Un pecado de palabra y otro de omisión para escenificar la más triste oportunidad perdida que se le recuerda a un jugador en la tarea de conquistar el esquivo y veleidoso corazón del madridismo. Imaginemos un escenario post-Trece en el que Cristiano hubiera dicho lo que dijo pero Bale NO hubiera dicho lo que dijo tras convertirse en el gran protagonista de la noche. Imaginemos un escenario en el que Cristiano hubiera rematado su mala noche con unas declaraciones incendiarias pero Bale, en cambio, hubiese coronado con un “Yo de aquí no me muevo” su esplendorosa noche ucraniana. Habríamos asistido a un relevo emotivo en el papel de héroe supremo de los vikingos. Precisamente lo que muchos hemos deseado, durante mucho tiempo, que fuese Gareth Bale. Por lo demás, el (no) detalle no habrá pasado desapercibido para sus compañeros, que en su mayoría han demostrado idolatrar al técnico francés.

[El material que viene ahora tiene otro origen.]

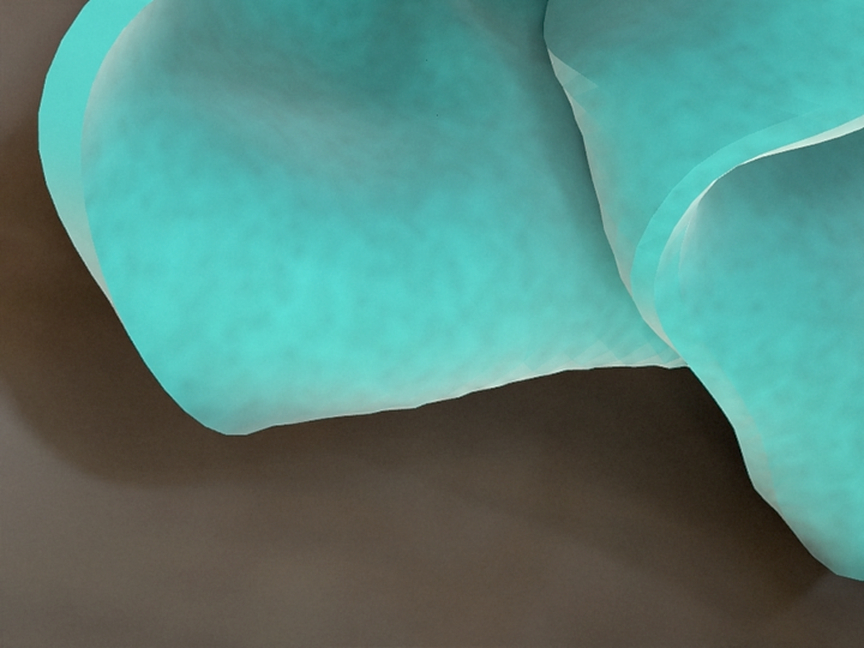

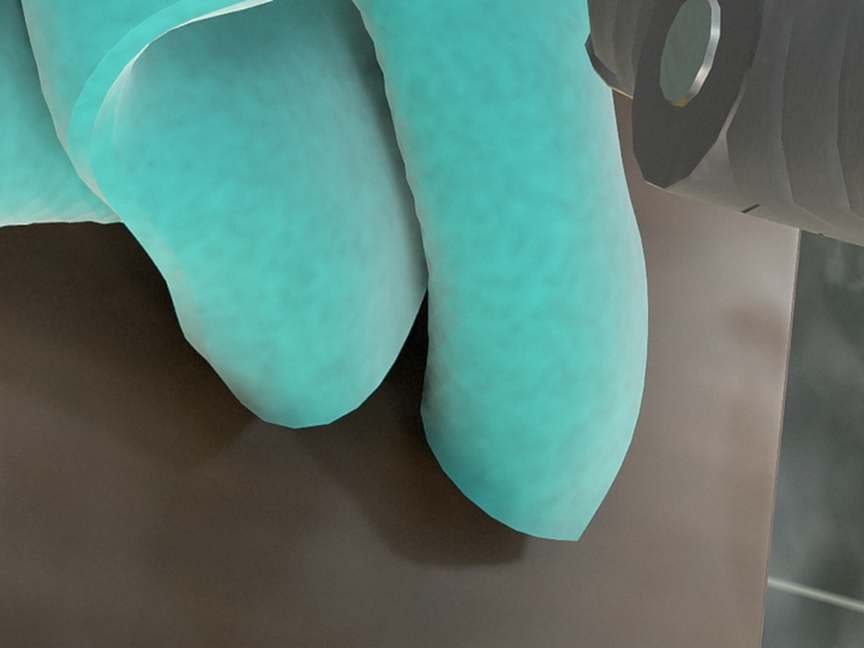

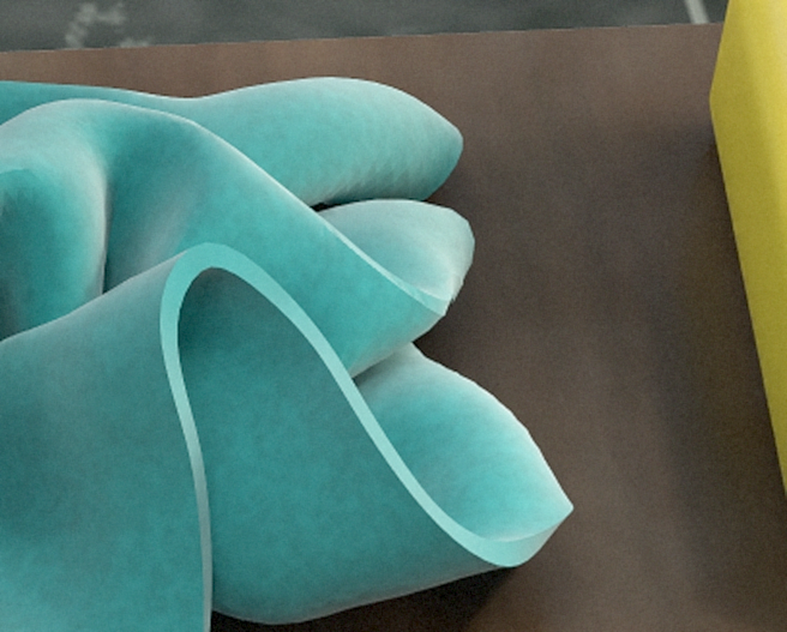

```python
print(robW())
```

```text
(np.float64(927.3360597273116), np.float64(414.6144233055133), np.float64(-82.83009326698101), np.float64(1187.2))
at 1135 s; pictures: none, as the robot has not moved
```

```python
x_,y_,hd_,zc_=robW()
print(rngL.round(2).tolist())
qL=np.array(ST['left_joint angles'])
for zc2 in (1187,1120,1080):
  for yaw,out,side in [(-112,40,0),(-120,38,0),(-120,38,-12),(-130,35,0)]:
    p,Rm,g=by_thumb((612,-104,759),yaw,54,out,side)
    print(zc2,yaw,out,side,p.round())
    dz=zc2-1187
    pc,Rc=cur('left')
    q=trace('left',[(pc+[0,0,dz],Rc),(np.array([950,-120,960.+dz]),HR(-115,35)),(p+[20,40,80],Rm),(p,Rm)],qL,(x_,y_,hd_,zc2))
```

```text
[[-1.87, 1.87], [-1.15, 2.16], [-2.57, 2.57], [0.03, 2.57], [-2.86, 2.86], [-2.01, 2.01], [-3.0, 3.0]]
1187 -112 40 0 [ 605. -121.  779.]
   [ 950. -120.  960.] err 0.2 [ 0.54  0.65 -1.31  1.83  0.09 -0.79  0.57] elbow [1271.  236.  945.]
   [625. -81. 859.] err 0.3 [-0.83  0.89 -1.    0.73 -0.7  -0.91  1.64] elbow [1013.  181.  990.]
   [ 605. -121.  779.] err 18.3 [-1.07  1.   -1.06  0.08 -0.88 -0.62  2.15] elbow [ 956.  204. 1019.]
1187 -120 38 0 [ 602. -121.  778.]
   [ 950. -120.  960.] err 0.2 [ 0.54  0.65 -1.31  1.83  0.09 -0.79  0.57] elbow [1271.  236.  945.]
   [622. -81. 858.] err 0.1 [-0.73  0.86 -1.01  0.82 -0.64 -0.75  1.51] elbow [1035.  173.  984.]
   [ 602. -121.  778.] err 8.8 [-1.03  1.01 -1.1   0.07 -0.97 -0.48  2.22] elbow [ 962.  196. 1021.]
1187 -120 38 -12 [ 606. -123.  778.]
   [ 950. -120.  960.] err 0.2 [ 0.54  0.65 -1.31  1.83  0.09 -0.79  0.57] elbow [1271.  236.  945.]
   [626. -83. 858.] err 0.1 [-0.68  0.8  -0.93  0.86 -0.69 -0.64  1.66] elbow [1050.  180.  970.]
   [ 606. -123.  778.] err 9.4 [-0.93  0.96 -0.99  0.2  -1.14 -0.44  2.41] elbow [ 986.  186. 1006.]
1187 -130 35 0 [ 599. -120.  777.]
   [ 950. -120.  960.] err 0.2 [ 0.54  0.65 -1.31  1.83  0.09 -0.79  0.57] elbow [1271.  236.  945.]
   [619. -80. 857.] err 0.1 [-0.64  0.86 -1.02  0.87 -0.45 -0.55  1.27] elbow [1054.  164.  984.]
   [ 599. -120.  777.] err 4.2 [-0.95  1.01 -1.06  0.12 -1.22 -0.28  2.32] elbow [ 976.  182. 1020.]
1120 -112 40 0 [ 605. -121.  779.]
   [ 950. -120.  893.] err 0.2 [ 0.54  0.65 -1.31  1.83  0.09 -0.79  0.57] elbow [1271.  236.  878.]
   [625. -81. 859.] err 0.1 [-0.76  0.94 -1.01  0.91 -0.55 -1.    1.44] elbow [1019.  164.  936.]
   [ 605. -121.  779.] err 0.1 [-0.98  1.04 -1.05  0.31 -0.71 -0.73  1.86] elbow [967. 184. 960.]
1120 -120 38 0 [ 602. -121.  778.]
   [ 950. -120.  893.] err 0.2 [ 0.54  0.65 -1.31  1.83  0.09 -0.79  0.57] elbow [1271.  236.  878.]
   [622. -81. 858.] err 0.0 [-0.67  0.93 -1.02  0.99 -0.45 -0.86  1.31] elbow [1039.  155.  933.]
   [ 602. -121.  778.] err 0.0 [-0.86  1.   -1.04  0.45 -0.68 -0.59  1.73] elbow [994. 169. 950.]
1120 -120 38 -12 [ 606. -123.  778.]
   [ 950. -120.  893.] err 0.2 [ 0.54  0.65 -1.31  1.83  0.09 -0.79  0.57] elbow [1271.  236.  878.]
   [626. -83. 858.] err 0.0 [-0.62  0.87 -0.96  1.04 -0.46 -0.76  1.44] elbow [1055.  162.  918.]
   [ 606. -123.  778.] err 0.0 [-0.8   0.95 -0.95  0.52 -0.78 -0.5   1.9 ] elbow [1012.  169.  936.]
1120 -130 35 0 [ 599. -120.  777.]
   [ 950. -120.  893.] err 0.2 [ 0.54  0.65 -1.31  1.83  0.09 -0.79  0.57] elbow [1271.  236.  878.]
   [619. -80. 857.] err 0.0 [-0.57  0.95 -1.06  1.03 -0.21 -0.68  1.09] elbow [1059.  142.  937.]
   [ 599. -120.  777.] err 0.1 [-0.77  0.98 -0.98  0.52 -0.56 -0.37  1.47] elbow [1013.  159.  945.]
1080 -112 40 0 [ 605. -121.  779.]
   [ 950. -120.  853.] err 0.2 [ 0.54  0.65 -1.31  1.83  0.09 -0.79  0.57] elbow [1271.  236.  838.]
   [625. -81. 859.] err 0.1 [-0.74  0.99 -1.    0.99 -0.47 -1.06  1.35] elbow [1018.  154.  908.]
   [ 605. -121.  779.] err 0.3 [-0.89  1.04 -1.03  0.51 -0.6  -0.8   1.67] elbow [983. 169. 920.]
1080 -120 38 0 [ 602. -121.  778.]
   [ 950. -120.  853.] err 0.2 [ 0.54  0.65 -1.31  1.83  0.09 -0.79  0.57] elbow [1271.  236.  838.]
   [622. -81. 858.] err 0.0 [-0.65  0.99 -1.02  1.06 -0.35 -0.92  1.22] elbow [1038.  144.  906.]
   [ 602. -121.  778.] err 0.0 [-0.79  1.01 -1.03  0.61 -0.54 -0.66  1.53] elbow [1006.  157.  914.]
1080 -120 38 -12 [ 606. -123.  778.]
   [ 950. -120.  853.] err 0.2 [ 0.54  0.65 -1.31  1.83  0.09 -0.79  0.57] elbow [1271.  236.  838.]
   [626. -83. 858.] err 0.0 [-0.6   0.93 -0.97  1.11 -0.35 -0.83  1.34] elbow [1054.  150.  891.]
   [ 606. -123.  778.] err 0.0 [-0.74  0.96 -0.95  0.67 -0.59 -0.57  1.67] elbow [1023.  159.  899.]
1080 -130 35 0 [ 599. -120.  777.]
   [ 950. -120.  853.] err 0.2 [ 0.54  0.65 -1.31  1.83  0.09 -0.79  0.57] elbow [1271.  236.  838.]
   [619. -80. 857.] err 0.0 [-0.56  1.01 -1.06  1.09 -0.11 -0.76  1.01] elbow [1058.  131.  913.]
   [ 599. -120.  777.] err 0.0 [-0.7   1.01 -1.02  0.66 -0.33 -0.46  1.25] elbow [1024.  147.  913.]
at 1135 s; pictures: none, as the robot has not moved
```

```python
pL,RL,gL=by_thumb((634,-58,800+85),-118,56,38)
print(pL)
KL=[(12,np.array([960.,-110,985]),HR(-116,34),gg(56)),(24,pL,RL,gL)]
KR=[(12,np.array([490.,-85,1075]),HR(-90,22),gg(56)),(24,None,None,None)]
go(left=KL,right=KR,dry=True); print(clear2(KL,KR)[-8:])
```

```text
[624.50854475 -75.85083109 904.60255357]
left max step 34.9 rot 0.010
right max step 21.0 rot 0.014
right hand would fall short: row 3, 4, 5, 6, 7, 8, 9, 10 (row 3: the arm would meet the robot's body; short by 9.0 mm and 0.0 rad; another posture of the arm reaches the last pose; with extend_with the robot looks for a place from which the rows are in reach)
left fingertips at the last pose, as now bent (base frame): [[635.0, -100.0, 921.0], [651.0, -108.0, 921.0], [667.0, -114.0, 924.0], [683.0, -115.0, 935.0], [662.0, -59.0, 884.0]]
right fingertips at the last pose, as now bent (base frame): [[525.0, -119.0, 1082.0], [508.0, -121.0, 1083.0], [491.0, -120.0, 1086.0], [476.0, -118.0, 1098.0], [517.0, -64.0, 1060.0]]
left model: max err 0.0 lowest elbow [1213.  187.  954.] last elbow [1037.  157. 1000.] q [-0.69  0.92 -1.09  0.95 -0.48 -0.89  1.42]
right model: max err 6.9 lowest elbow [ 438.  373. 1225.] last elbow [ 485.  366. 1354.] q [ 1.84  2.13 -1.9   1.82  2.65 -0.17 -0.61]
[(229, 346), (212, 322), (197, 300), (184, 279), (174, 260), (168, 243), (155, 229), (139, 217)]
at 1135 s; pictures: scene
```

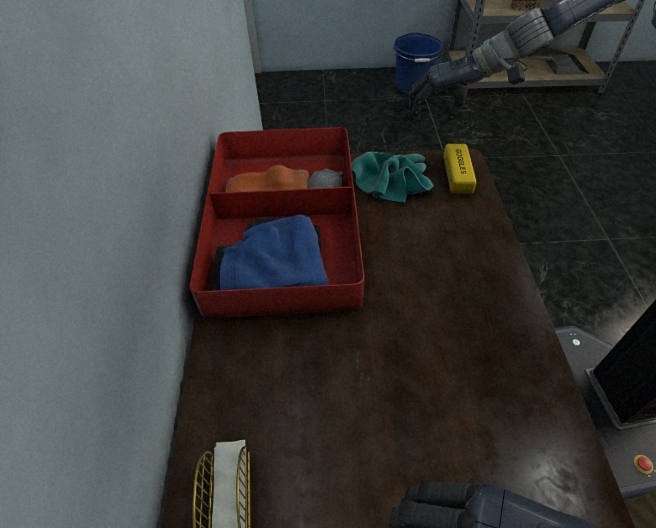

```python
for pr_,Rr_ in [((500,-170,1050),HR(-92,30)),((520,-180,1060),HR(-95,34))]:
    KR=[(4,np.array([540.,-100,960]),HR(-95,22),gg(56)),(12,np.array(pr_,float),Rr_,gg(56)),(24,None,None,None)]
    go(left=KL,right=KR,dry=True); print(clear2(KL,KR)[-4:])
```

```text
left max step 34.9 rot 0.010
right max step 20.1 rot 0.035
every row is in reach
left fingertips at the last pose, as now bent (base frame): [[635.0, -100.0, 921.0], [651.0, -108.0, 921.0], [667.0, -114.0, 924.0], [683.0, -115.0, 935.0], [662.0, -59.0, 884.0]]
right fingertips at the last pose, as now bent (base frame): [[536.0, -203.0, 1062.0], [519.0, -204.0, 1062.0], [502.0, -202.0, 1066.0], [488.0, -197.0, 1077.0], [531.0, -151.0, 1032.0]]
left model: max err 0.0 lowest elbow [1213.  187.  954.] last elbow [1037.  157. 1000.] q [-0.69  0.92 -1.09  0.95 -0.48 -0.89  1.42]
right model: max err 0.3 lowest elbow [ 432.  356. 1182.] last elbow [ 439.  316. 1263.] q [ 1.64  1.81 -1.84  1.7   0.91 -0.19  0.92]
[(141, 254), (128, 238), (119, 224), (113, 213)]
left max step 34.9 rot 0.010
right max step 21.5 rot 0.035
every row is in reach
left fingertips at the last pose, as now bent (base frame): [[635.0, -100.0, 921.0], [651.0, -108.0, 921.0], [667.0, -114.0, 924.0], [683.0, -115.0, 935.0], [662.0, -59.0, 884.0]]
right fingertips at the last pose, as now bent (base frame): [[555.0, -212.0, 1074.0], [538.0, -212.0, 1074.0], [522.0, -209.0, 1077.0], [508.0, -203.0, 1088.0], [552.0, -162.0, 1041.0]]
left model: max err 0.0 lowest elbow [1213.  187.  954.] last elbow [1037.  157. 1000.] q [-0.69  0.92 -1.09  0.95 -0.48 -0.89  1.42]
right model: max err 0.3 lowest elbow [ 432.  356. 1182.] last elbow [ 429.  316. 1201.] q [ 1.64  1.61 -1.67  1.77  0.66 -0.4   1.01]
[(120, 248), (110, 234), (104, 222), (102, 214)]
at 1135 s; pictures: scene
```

¿Está Gareth a tiempo de enmendar este doble error? Hay razones para pensar que es posible y (de nuevo) dos para pensar que puede ser demasiado tarde. La primera es la propia incertidumbre respecto a su presencia en la plantilla el curso que viene. La otra, el carácter esencialmente rencoroso de gran parte de la hinchada blanca: si no fue un héroe ni cuando mereció serlo por su intachable actitud, así como por sus apariciones estelares en momentos cumbre, más aún le costará portar ese cetro tras la aciaga dupla de cagadas. Por mi parte, seguiré queriendo a Gareth, pero por el momento he abandonado casi toda intención de predicar este evangelio, optando más bien por profesar mi fe en el interior de las catacumbas.